L’ensemble apporte une énergie aux numéros de danse (chorégraphiés par Anjali Mehra) et joue de divers instruments tout au long, démontrant les excellentes compétences d’acteur et de musicien que le public aime et attend du Watermill. Cependant, les éléments comiques sont les plus réussis. Des vagues de rire résonnent presque constamment dans l’auditorium tandis que le duo comique Goran (Alexander Zane) et Boris (Sam Pay) est sur scène. Spies, envoyés de la fictive Vulgaria par le despotique Baron Bomburst (Samuel Morgan-Grahame) pour réquisitionner Chitty Chitty Bang Bang pour le sien, ils offrent la quantité parfaite de burlesque et d’improvisation aux côtés d’un scénario tranchant comme un rasoir (adapté pour la scène par Jeremy Sams, adaptation sous licence du scénario par Ray Roderick).
Augmenter davantage les niveaux d’ocytocine est un portrait captivant de la baronne Bomburst (Mairi Ikegami). Aux côtés du Baron de Morgan-Grahame, ils tracent habilement une ligne entre le très comique et le bord du danger. Nous rions de leurs défauts et de leurs faiblesses, mais il y a de la profondeur dans les deux caractérisations, alors que des allusions à leurs tendances tyranniques éclatent. D’un seul coup, ils nous montrent comment ce couple assez ridicule pourrait détenir le pouvoir sur le peuple opprimé de Vulgaria. Il ne faut pas beaucoup d’imagination (aidée par un indice occasionnel dans le scénario) pour faire des parallèles avec certaines situations politiques actuelles.

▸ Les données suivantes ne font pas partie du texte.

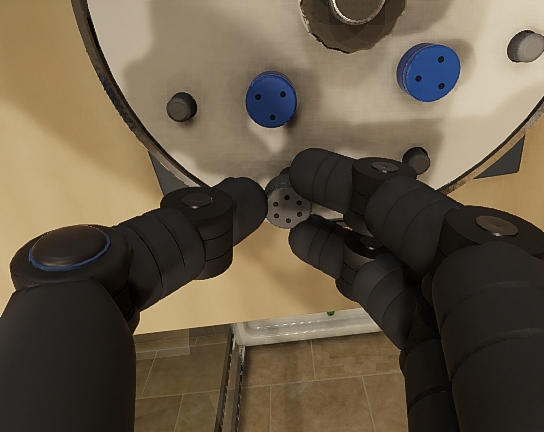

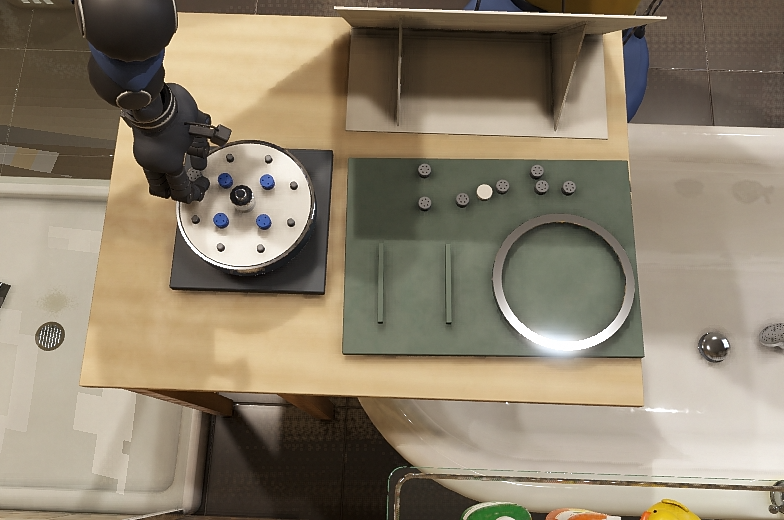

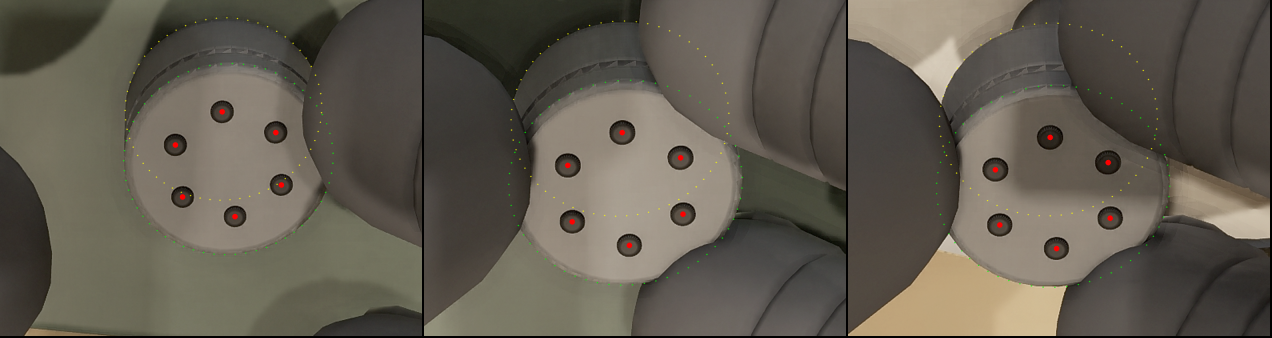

Les équipes de conception et d’accessoires se sont certainement amusées ; Les différentes marionnettes canines de Marc Parrett sont adorables et inventives, et la construction de la voiture elle-même est extrêmement innovante : elle semble à la fois robuste et est facilement soulevée et manipulée par seulement quelques acteurs, un de chaque côté. Des objets gonflables émergent de dessous un instant, des ailes apparaissent l’instant d’après. Divers autres accessoires et moyens ingénieux de représenter leur mouvement suscitent l’admiration joyeuse du public, et la scénographie (Katie Lias) évoque avec justesse l’atmosphère d’une maison d’inventeur à la fois confortable et aléatoire, avec des coins et recoins remplis de rouages, de bobines et de bibelots. Les costumes (également de Lias) fonctionnent bien, avec le brillant et l’audacieux du baron et de la baronne contrastant avec la simplicité rustique des Vulgariens opprimés et de la famille Potts économiquement modeste.

Comme pour d’autres productions musicales estivales récentes de ce foyer régional, une partie du spectacle est mise en scène en plein air dans le cadre idyllique au bord de la rivière. Sur les traces de Caractacus, les clients se rendent à l’extérieur sous un grand chapiteau blanc pour les scènes de fête foraine. L’interaction du public et quelques danses joyeuses à la Morris font de ce séjour relativement court en plein air un intermède agréable. Au contraire, un temps légèrement prolongé en extérieur serait le bienvenu – clignez des yeux et vous êtes de retour à l’intérieur avant de vous en rendre compte.
Cela dit, c’est une expérience théâtrale sans vergogne exubérante. Si vous recherchez un spectacle d’été pour célébrer la famille, l’aventure et la créativité, celui-ci est fait pour vous. Une célébration débordante de joie et de rire du début à la fin.